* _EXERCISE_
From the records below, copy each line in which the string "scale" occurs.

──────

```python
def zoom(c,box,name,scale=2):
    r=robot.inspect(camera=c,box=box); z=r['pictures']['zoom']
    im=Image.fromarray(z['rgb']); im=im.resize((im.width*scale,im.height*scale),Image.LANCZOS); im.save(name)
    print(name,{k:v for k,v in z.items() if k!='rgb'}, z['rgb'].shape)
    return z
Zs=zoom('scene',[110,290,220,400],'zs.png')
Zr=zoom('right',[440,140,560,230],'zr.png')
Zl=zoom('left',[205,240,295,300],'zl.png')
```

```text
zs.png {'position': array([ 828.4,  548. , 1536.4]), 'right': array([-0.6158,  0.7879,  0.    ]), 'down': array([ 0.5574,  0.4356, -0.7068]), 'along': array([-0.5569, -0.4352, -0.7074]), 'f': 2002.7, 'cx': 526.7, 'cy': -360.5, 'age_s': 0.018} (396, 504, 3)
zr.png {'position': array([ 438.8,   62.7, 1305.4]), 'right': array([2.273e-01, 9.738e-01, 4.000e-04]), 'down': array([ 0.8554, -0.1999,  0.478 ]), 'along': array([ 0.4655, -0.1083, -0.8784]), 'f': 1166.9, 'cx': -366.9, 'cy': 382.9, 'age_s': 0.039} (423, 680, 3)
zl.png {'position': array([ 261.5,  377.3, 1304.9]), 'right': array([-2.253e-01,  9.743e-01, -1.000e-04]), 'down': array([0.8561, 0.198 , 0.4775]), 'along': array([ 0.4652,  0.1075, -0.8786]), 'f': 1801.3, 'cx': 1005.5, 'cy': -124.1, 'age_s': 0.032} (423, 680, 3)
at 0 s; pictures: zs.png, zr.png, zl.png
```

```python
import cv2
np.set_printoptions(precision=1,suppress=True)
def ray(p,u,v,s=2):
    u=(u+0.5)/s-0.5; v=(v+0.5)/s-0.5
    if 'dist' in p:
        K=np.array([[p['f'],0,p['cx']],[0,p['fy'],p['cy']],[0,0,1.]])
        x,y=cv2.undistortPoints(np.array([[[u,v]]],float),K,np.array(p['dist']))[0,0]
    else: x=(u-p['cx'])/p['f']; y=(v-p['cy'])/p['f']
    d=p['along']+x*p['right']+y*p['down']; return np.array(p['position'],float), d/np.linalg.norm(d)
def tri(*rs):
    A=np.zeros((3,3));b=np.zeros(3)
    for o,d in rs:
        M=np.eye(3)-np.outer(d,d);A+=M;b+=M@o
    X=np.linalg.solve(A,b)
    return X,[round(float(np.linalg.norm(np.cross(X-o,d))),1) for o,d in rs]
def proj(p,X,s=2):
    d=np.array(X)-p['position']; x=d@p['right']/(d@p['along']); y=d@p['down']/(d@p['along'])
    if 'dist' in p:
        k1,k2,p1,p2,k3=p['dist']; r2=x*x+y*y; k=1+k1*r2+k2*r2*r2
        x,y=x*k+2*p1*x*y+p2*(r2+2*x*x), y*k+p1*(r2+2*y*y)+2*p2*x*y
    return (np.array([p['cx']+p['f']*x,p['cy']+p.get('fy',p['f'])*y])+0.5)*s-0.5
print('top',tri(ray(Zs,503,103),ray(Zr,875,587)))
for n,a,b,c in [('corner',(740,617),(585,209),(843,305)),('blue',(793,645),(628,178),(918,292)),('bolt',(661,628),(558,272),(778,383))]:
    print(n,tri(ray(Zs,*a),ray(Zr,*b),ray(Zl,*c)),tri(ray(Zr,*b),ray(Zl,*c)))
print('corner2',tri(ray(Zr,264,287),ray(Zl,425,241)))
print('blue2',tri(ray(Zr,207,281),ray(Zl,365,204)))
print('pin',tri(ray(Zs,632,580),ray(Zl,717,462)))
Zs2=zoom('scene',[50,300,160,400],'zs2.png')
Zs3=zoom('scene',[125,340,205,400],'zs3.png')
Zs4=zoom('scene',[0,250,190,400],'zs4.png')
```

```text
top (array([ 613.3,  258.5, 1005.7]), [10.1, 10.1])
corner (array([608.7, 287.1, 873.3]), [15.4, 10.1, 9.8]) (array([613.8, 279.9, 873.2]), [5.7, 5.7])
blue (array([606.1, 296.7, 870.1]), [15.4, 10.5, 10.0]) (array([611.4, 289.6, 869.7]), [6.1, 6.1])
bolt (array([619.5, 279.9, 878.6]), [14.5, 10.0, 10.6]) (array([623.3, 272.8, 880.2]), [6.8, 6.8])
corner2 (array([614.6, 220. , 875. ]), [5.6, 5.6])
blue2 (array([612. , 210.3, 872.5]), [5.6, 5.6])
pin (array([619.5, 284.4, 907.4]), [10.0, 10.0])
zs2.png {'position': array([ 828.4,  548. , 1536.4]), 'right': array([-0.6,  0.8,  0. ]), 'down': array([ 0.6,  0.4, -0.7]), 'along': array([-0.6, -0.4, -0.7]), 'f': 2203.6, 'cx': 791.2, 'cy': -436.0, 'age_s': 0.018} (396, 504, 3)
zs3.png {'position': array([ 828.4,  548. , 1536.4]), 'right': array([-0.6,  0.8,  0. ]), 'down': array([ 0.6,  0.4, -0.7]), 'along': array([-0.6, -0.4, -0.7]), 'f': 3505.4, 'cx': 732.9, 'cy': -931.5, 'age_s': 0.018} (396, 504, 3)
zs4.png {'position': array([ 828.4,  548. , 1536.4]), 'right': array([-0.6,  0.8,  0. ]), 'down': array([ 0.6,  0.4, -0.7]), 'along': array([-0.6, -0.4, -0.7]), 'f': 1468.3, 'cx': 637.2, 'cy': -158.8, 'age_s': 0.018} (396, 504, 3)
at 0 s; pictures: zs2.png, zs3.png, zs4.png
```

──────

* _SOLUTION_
def zoom(c,box,name,scale=2):
    im=Image.fromarray(z['rgb']); im=im.resize((im.width*scale,im.height*scale),Image.LANCZOS); im.save(name)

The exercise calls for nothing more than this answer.